Liu Yanmin, Feng Xinwei, Tang Yongxue, Sun Yanqiu, Pu Xiaoyan, Feng Xiaokai
Department of Cardiology, Qinghai Provincial People's Hospital, 2 Gonghe Road, Chengdong District, Xining, Qinghai Province, 810007, China.
Suzhou Medical College of Soochow University, 199 RenAi Road, Suzhou Industrial Park, Suzhou, Jiangsu Province, 215123, China.
Thromb J. 2023 Feb 28;21(1):22. doi: 10.1186/s12959-023-00469-4.
To investigate venous thromboembolism (VTE) in hospitalized patients with severe high altitude pulmonary edema (HAPE), we performed a single center retrospective study to evaluate its clinical characteristics, prognosis, and potential thromboprophylaxis strategies in a large referral and treatment center in plateau regions.
We studied a total of 18 patients with severe HAPE from January 1, 2012 to December 31, 2021. Demographic and clinical data, laboratory data, including ultrasound scans of the lower extremities and cardiac ultrasound, and computed tomographic pulmonary angiography (CTPA) variables were obtained, and comparisons were made between groups with and without VTE.
Of the 18 patients hospitalized with severe HAPE (age 43 (range, 34-54) years, 14 [77.8%] men), 7 patients developed VTE (38.9%), including 5 with deep vein thrombosis (DVT) and pulmonary embolism (PE), 2 of whom had DVT only. Eighteen patients are all firstly rapid ascent to high altitudes which the mean altitude was 3700 m (3656-4050 m).

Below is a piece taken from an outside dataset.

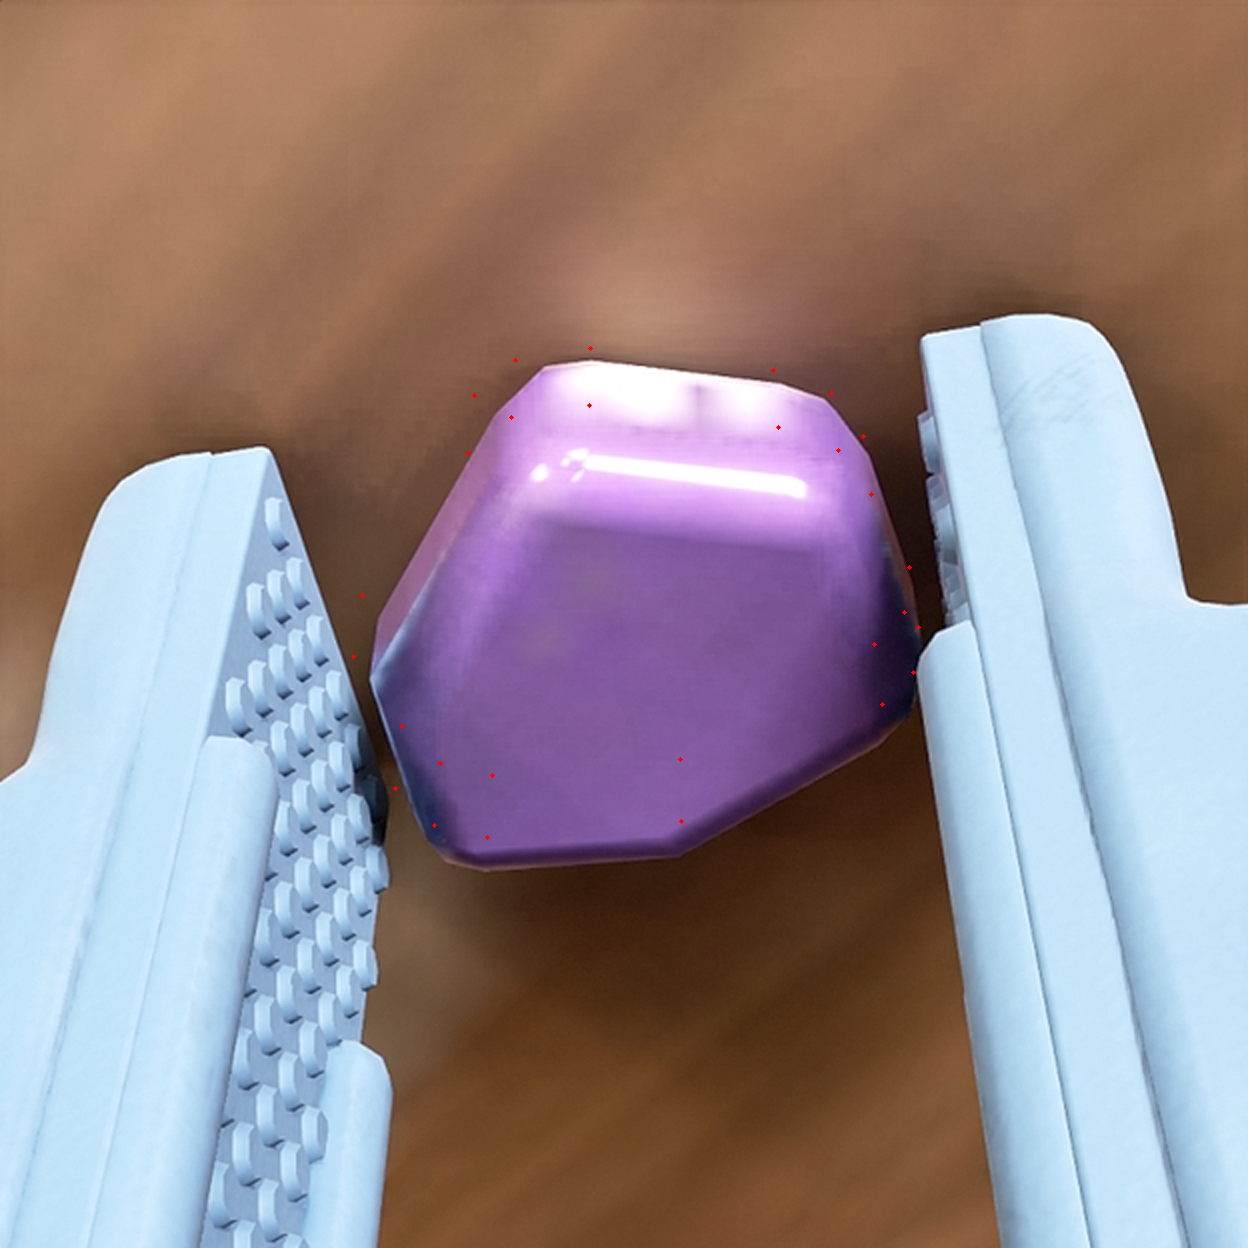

Compared with patients who did not have VTE, patients with VTE had a longer time in hospital (13 [11, 19] versus 9 [7, 12]; P = 0.027), respiratory failure (6 [85.7%] versus 2 [18.2%]; P = 0.013), the shortened APTT (21.50 [19.00, 27.50] versus 26.30 [24.80, 30.10]; P = 0.044) and the higher level of D-dimer (7.81 [4.62, 9.60] versus 2.90 [1.75, 3.37]; P = 0.003). The proportion of thromboprophylaxis is too low in our cohort which 2 of 18 (11.1%) patients were given VTE prophylaxis. There was no statistically significant difference between the VTE and non-VTE groups (0 [0.0%] versus 2 [18.2%]; P = 0.497).
The prevalence of VTE is high in hospitalized patients with severe high altitude pulmonary edema (HAPE). Prophylaxis for venous thromboembolism may be protective in severe HAPE patients after admission. Our data seem to suggest that VTE is probably an additional prognostic factors in patients with severe HAPE.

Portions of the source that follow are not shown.